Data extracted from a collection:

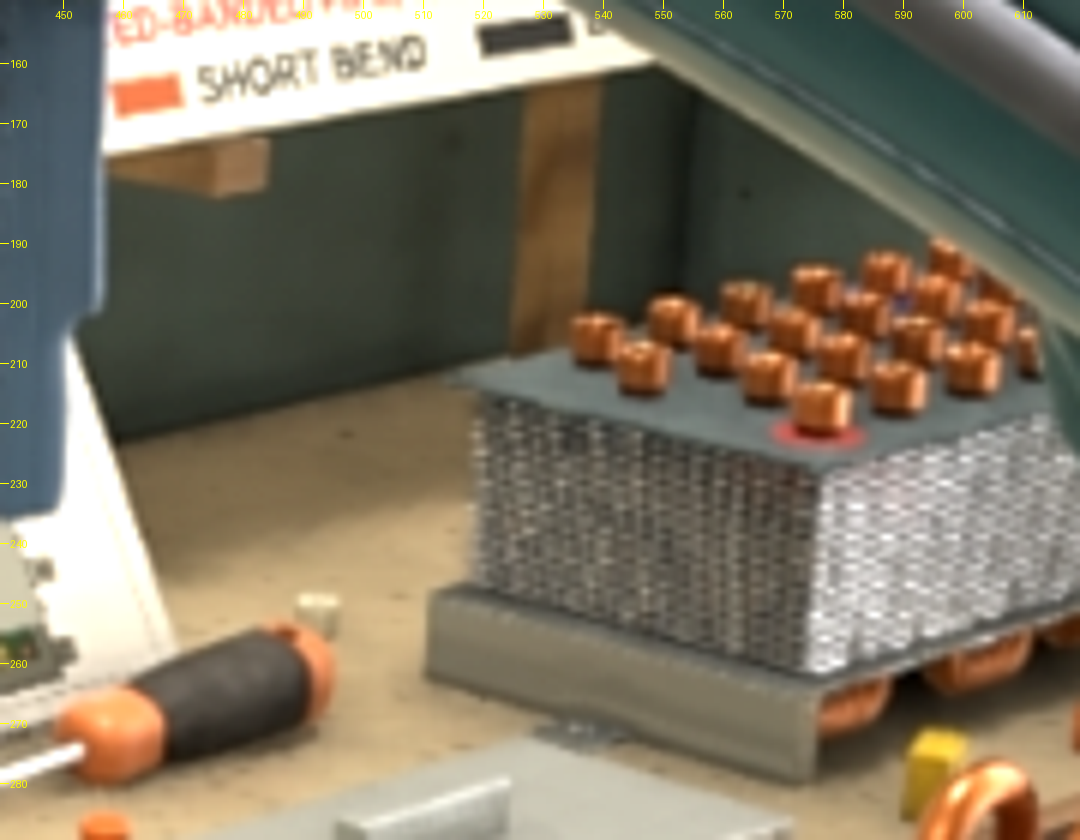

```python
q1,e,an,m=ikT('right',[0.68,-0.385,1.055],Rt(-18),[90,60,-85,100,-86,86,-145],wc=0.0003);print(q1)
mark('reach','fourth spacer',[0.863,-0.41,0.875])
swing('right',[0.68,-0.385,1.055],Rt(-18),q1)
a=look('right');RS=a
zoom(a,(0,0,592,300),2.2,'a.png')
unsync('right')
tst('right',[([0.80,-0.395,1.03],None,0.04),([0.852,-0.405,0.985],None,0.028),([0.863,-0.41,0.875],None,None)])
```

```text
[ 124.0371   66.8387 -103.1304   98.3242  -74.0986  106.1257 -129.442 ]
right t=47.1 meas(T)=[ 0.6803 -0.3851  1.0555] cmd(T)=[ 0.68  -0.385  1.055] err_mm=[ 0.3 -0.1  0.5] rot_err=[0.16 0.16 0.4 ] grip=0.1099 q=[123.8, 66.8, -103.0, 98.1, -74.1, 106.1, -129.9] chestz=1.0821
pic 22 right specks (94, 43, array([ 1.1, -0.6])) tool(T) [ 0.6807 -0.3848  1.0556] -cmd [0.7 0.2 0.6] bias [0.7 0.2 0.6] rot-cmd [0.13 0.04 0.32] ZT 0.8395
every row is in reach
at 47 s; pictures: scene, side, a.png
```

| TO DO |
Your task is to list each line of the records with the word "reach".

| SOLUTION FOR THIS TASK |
mark('reach','fourth spacer',[0.863,-0.41,0.875])
every row is in reach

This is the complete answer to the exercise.